MA: Well I hope the viewers don’t take my art. At least let me start with that because I have vandalism in most of the shows I’m in. But I’m not sure … when I did all those pieces about death that you see on the wall there, I used to think I could sort of control what the viewer would take away. And you can’t, not with death, because everybody comes to the table with different experiences. I hope they walk away with a chuckle, at least — that people in positions of power are often silly and foolish and we all play the game with them. I don’t understand that.  I’m at an institution where there’s regular changes in the administration and every time there’s a change more faculty show up at the door and start sucking up to people in power. It just amazes me. I mean, what family teaches their kids to suck up to anybody? Certainly not my family. I’m just amused by it. So, I hope they take away a sense of commonality, that we’re all being led by a bunch of idiots.

 

Photo by Dargan Thompson

Photo by Dargan Thompson

S: Is that what you think of when you’re creating pieces?

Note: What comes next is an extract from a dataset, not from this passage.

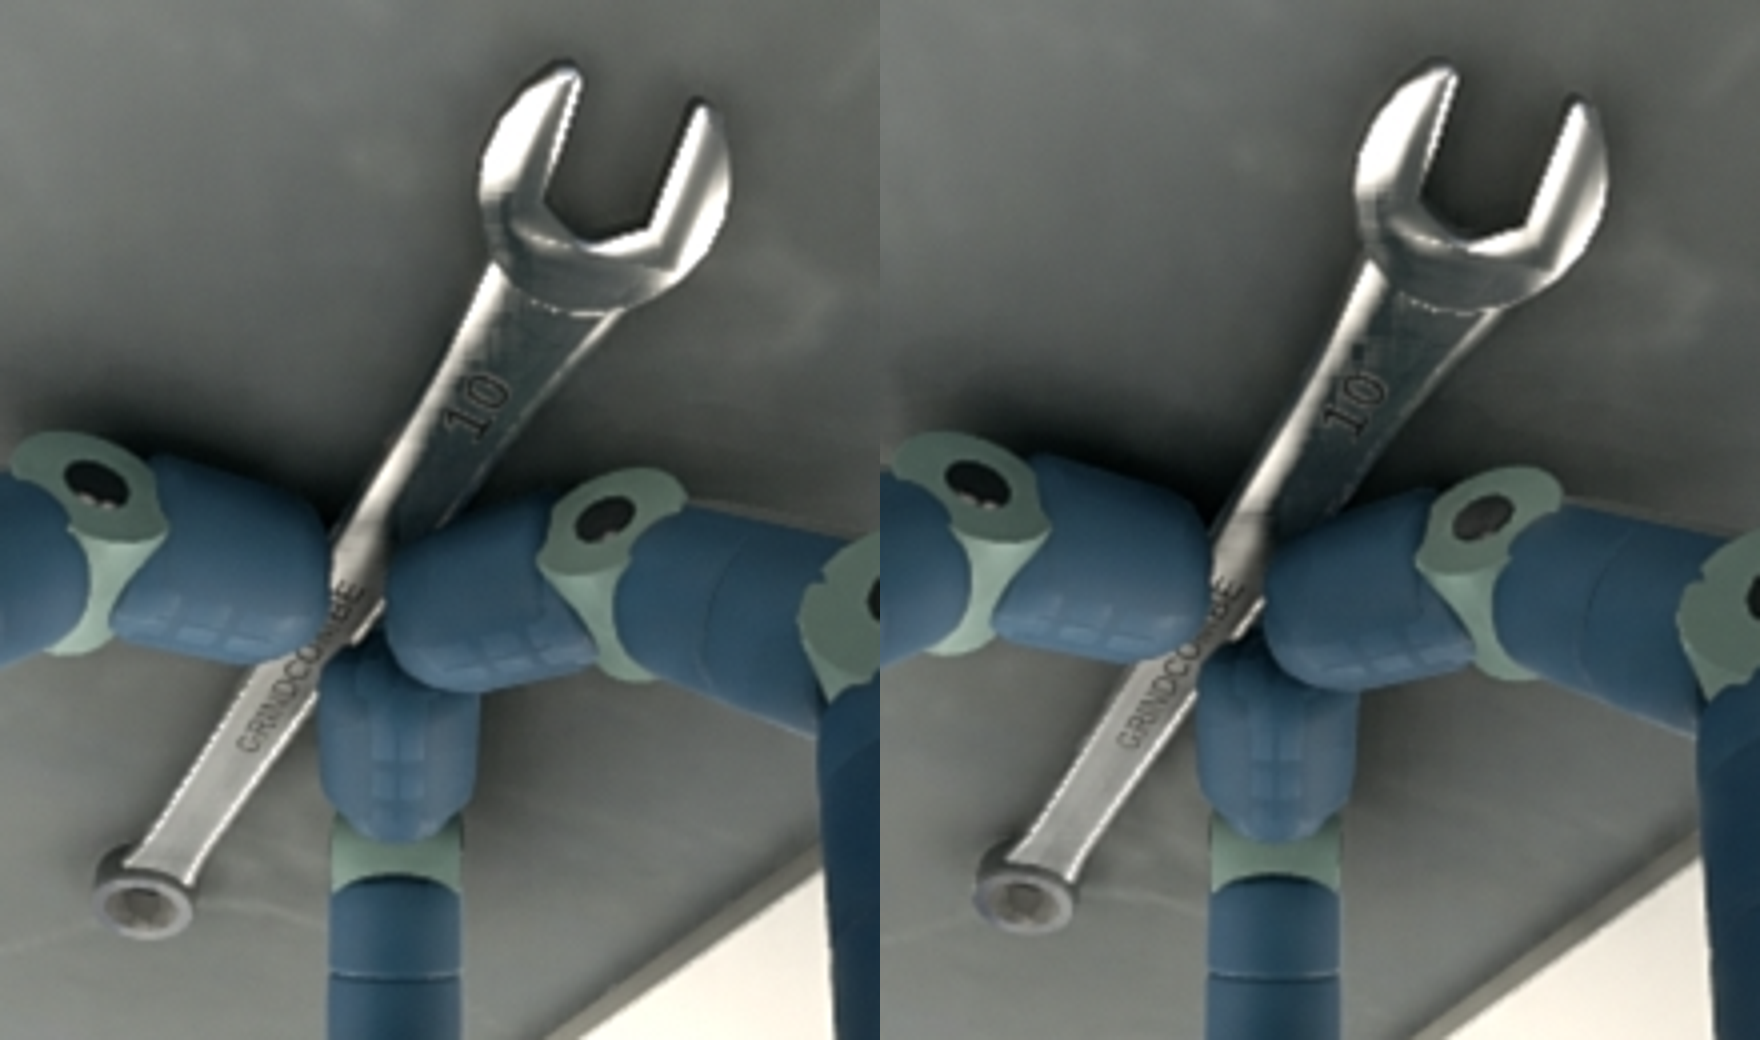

MA: Well, no. In these cases these are really — I can’t name names, but they’re often inspired by very specific people and very specific conversations. But I try to take them from the specific and throw them into the general. I sort of think all art really has been made by the time of the Romans. I can’t think of any new eternal truths that artists have brought up since then, and if you think about the Greek and the Roman myths and biblical stories, it’s all there. It’s all been done. I mean technology’s one thing, but even if you’ve got high technology you still have to deal with human relationships, relationship to nature, relationship to a deity if there is such a thing. Maybe there’s a couple dozen themes, that’s about it. So I think I’m smart enough to realize don’t worry about doing something new or something fresh, you know, just do something honest.

S: What advice do you have for art students who are just starting out?

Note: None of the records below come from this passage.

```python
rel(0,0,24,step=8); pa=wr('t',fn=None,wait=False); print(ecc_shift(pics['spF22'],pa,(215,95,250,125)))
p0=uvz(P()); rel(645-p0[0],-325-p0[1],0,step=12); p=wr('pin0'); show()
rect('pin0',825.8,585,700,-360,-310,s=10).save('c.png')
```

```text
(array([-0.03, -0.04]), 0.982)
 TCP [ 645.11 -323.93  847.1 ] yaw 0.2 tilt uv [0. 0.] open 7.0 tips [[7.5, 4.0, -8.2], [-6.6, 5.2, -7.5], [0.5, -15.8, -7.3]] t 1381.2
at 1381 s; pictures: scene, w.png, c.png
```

MA: Well, first of all, there’s no faking your way through it. I mean, you have to put in the time. Discipline is pretty important. And I think taking as much art history as you can to become aware as quickly as possible that you’re not doing anything new. Get over that hump. Because I think what’s going on in a lot of schools now they teach a thing called critical theory, which is another thing I make fun of with my artwork. And they’re introducing it too early, so the students are getting into a whole realm of psychobabble and it all becomes self referential, and I’m not sure that’s a healthy way to study art. And art gets easier, it should, the more experiences you have. When you’re 18 years old, 19 years old, you do have life experience, some of it can be dramatic, but people are still searching. So just be open and receptive and just pay your dues and put in your time.

S: Has it gotten easier for you?

MA: Well it’s easier in terms of subject matter. I’m willing to take on just about anything now. The hard thing now is sculptors like me who work large, we have sort of a shelf life. I can’t lift and move things like I used to. So I have to design with my aging in mind. And also the costs — I don’t want to bankrupt myself before retirement. So, I’ve just got to watch a little bit, but I’m still pretty open to doing anything I want.